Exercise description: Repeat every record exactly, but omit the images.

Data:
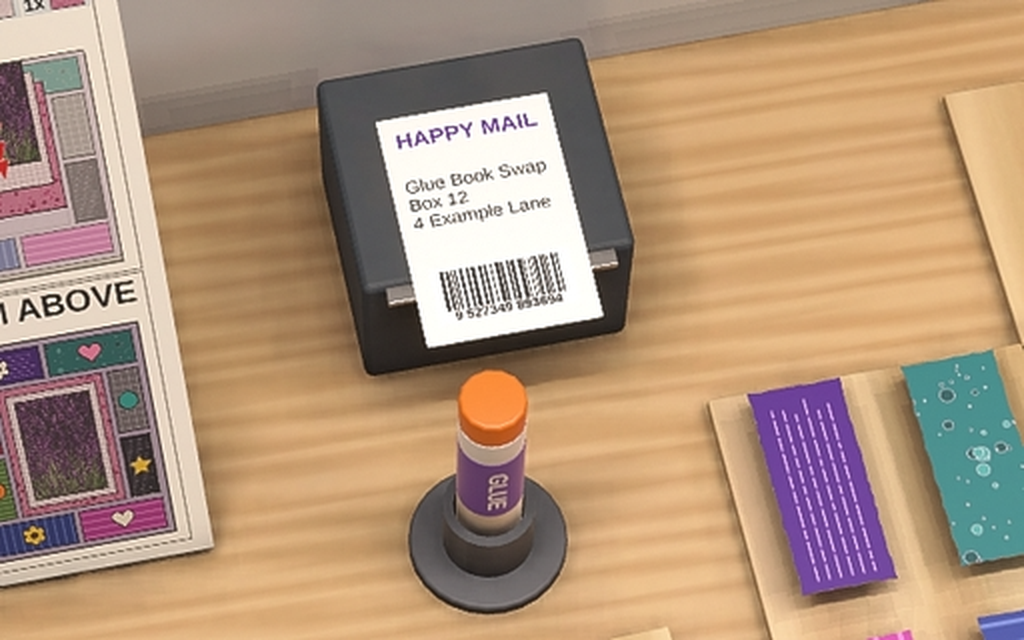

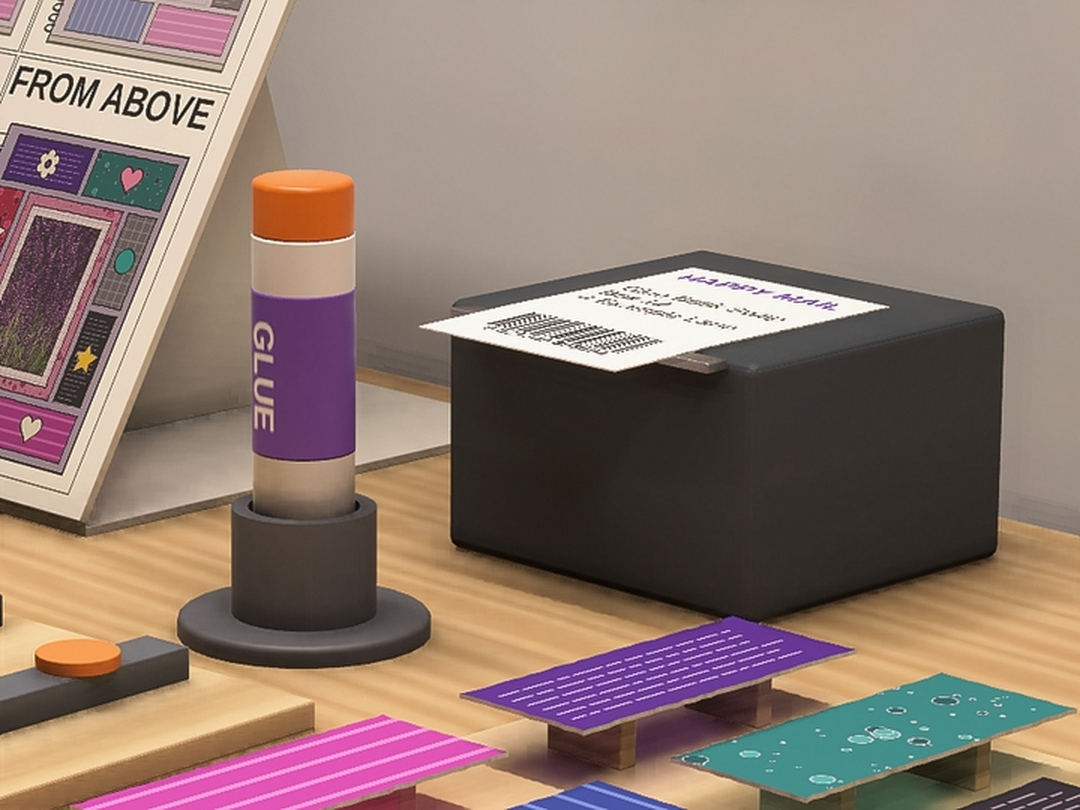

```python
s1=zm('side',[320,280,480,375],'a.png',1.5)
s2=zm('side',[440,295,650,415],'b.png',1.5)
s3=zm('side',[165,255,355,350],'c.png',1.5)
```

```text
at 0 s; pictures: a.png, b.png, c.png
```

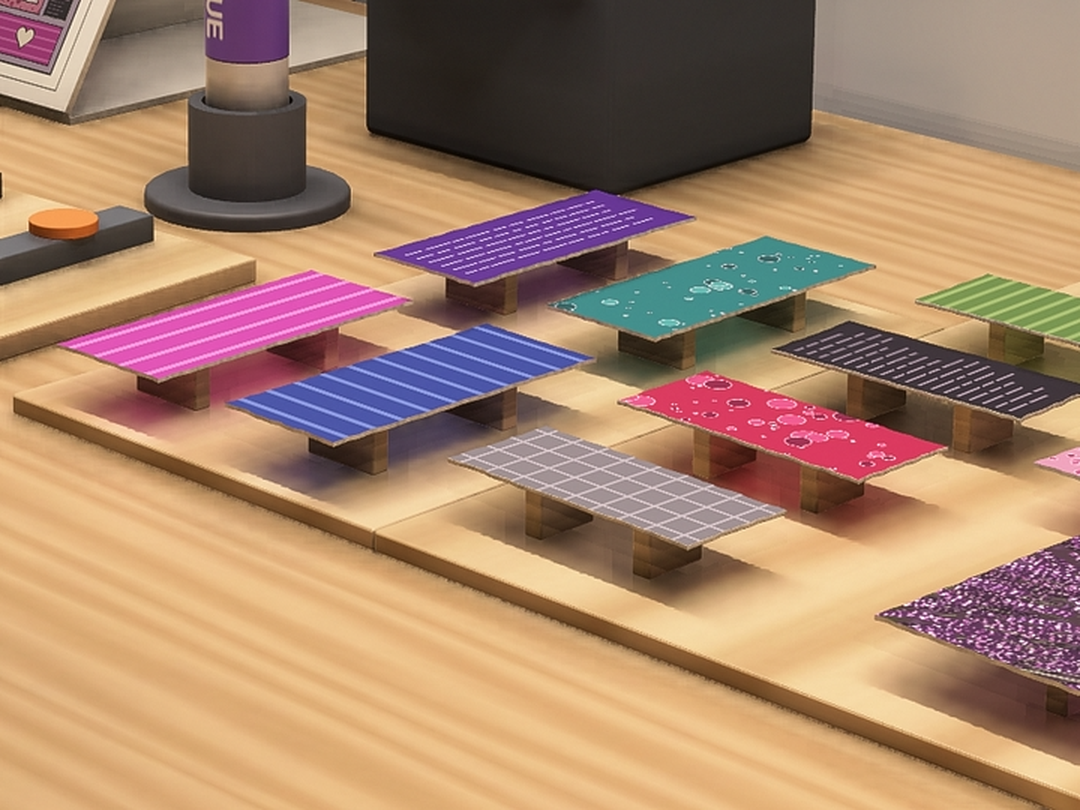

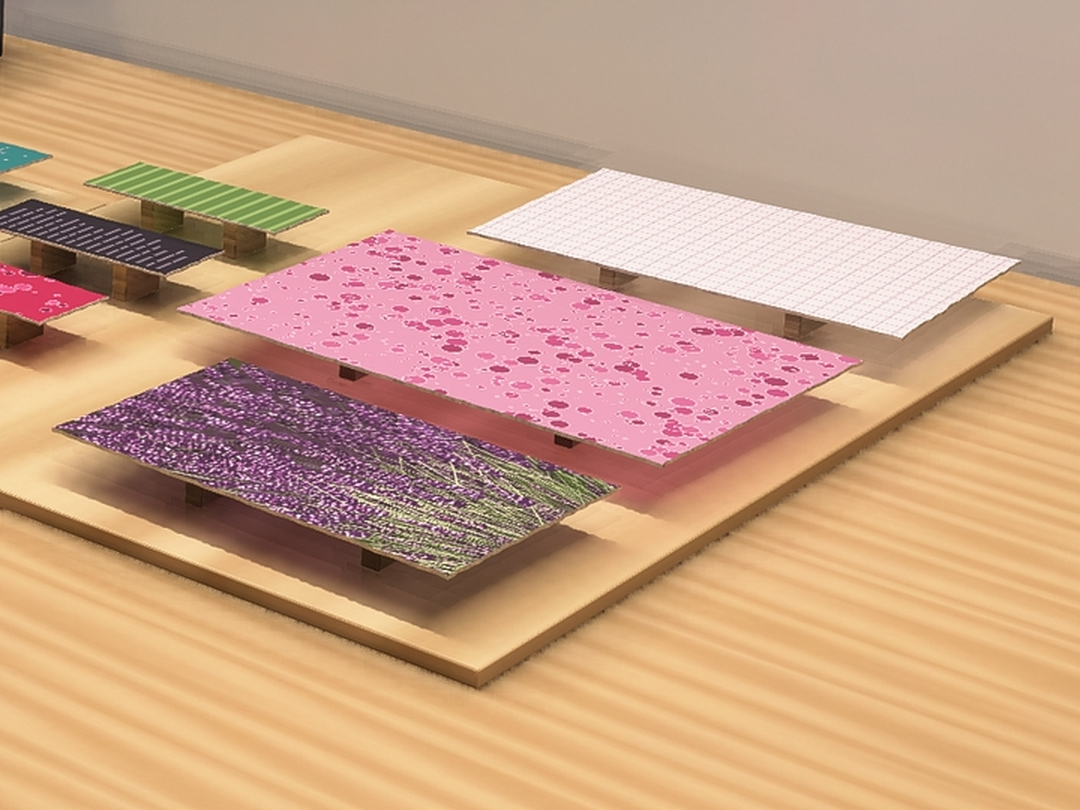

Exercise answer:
```python
s1=zm('side',[320,280,480,375],'a.png',1.5)
s2=zm('side',[440,295,650,415],'b.png',1.5)
s3=zm('side',[165,255,355,350],'c.png',1.5)
```

```text
at 0 s; pictures: a.png, b.png, c.png
```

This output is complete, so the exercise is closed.